En rigor, más allá de las valoraciones sobre la mencionada ley, el actual nivel de inversión pública en actividades de “Promoción de la Alimentación Saludable, Prevención de la Obesidad y Lucha contra el Sedentarismo” es irrisorio. En lo que va del año, según consta en la ejecución presupuestaria informada por el Ministerio de Hacienda de la Nación, se gastaron apenas 800 mil pesos, lo que representan el 24% de los presupuestado que, como si fuera poco, sufrió un fuerte recorte respecto a los recursos que se le habían sido asignados en la Ley de Presupuesto 2019 (ver gráfico 4).

Gráfico 4

 

Cae el consumo de frutas

El reporte más reciente sobre los factores de riesgo realizado por la Secretaria de Gobierno Salud, difundido en octubre de este año, alerta que el consumo de frutas disminuyó un 41% y el de hortaliza un 21% en los últimos 20 años. A su vez, el consumo de gaseosas y jugos en polvo se duplicó en el mismo período. Esta evidencia local es concor­dante con el informe de la Organización Panamericana de la Salud (OPS) que muestra que Argentina, Chile y México lideran las ventas anuales per cápita de productos ultraprocesados en la región.

En cuanto al consumo de azúcar, nuestro país se encuentra en el cuarto lugar a nivel mundial, con alrededor de 150 gr (30 cucharaditas de azúcar) para un recomendado máximo de 50gr (10 cucharaditas).

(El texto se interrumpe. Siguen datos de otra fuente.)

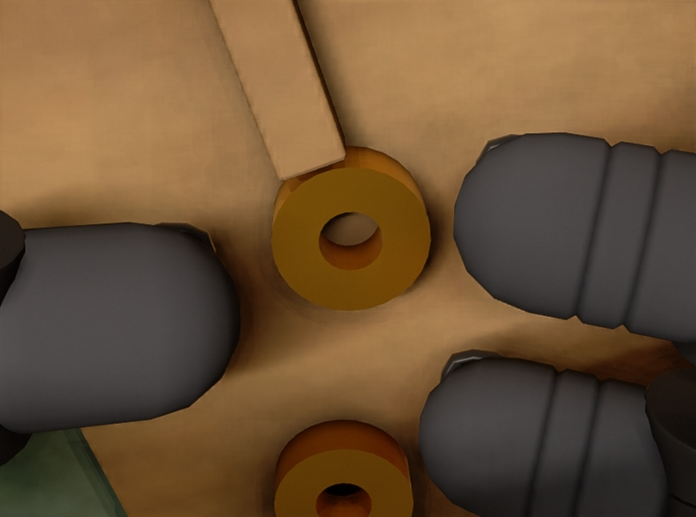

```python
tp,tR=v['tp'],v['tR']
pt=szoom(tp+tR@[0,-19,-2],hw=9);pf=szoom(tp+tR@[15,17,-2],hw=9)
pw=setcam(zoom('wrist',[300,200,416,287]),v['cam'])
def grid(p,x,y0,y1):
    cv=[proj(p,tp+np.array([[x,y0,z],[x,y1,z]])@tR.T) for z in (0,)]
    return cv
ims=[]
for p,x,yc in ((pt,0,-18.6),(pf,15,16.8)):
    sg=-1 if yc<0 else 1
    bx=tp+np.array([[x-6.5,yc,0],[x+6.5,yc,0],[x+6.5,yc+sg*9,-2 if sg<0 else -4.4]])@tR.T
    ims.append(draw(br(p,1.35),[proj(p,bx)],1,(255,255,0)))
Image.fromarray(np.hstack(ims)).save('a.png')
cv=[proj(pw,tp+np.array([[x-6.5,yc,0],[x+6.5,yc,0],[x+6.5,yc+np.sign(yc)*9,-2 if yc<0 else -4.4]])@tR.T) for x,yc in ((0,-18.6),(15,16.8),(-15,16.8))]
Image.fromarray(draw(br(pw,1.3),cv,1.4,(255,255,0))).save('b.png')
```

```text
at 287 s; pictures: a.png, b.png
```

Las bebidas azucaradas representan aproximadamente el 40% de este consumo, lo que se correlaciona con el hecho de que Argentina lidera el consumo mundial de gaseosas con 131 litros per cápita. Respecto al consumo de sal en Argentina, se estima que es de 11 gramos por día por perso­na, mientras que la recomendación de la OMS es de hasta 5 gramos diarios.

La situación, incluso, podría empeorar en el futuro cercano. No solo por los hábitos de consumo y el crecimiento del sedentarismo, sino también por cuestiones económicas. En general, los precios de las frutas y hortalizas están determinados por un conjunto de comportamientos, algunos de ellos especulativos de diversos actores como pueden ser las grandes cadenas de supermercados que abusan de su posición dominante en el mercado. A su vez, hay otros factores que influyen como la estacionalidad, que afectan a determinados productos en algunas épocas del año, o los costos de almacenamiento y transporte.

A modo de ejemplo, por estos días, en los principales supermercados, un kilo de ciruela ronda los $340 pesos, mientras que el kilo de uva supera los $280. En otras palabras, un kilo de ciruelas en Argentina, que tiene el potencial y los recursos naturales para alimentar a 400 millones de personas, vale lo mismo que cinco litros de cerveza.

En definitiva, las dificultades económicas es uno de los factores que influyen en la mala alimentación de niños, niñas y jóvenes. Según la encuesta de Salud y Nutriciòn, el 32,5% de la población de 2 años y más refirió haber consumido frutas al menos una vez por día durante los últimos tres meses. Pero los encuestados del quintil más alto reportaron casi el doble de consumo de frutas que el quintil más bajo (45,3% vs. 22,8%). Asimismo, el grupo de 13 a 17 años refirió un consumo de frutas frescas de 21,4%, que resultó menor que el porcentaje del grupo de 2 a 12 años (36,3%), y al de 18 años y más (33%).

La falta de acceso a frutas frescas también se registra en los establecimientos educativos de gestión pública y privada. Según la encuesta nacional, solo 2 de cada 10 estudiantes escolarizados reportaron que su institución siempre les provee frutas frescas (ver gráfico 5).

Gráfico 5

Ante este panorama, la obesidad infantil y juvenil está tomando proporciones alarmantes y supone un problema grave que se debe abordar con urgencia. En los Objetivos de Desarrollo Sostenible establecidos por las Naciones Unidas en 2015, la prevención y el control de las enfermedades no transmisibles se consideran prioridades básicas. Y la epidemia del sobrepeso suscita especial preocupación, pues puede anular muchos de los beneficios sanitarios que han contribuido a la mejora de la esperanza de vida.